QIP is one of the most preferred fund-raising routes for companies due to the relatively easy processes. Listed Companies had raised about ₹51,216 Crore and ₹10,489 Crore through QIPs in FY20 and F19 respectively, according to Delhi- based Prime Database.
SEBI had already relaxed some rules based around fund-raising, this year. In March, it proposed to relax the requirement of the mandatory six-month gap between two successive QIP issues, following requests from companies seeking a waiver on the requirement of a cooling off period between two successive issues. “Wherever possible SEBI has been giving relaxations and is looking at ways to make it easier for companies to raise funds from the market,” said a person familiar with the development.

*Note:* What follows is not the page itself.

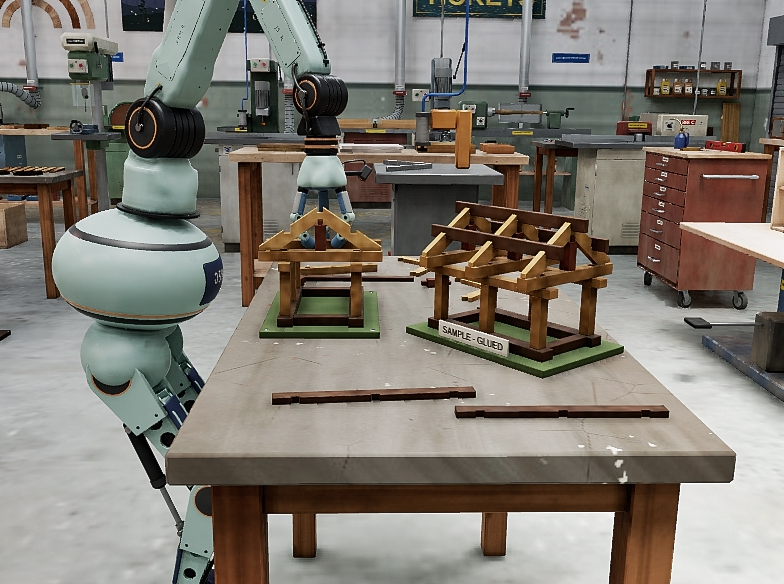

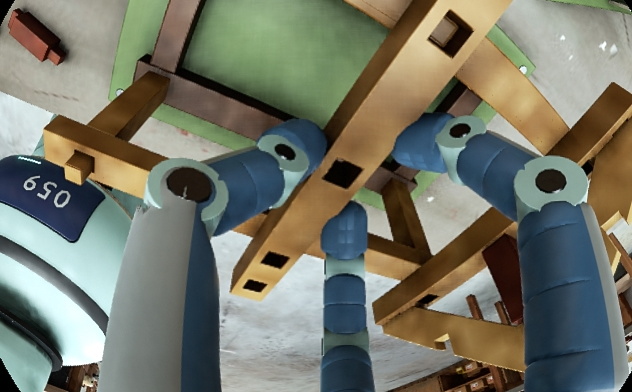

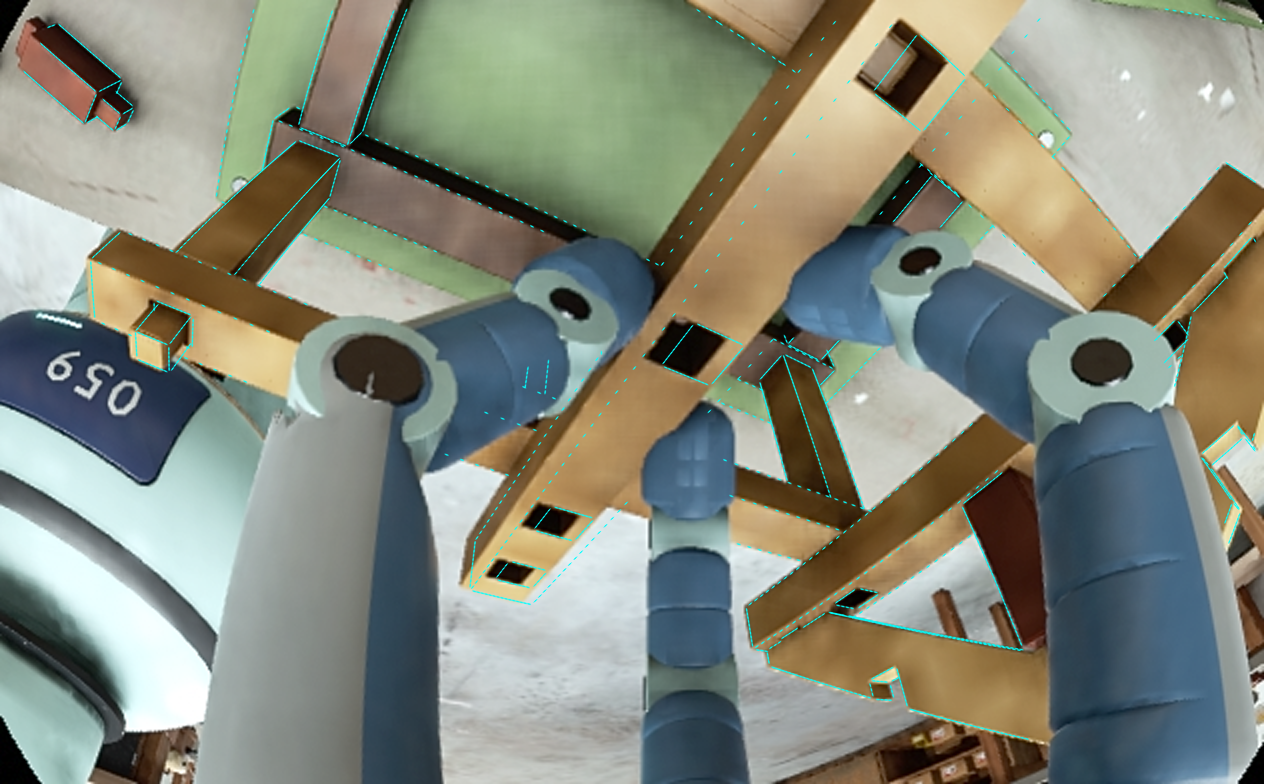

However, investment bankers are opining that the only plausible way to help companies raise money with the share prices, tanked since February 19, is lower floor prices in QIP issues. “It is worth considering changes in QIP norms to improve access to equity capital. Raising the discount on floor price from 5% to 10% would provide more flexibility to companies to raise risk capital in an increasingly volatile and risk averse market environment. While this may lead to higher dilution, the capital may be crucial for survival and sustaining business operations,” said Mehul Savla, partner at Ripplewave Equity Advisors.
Industry insiders are speculating that SEBI could have rejected the plan over concerns of misuse as well, but bankers say that there is little scope for wrongdoing. “Promoters are not allowed to participate in QIPs, so the dilution impacts all shareholders including promoters and public shareholders, thereby creating a natural check on the size and pricing of a QIP. Retail participation in QIPs comes indirectly as mutual funds, insurance companies are playing a bigger role in such transactions,” Savla explained.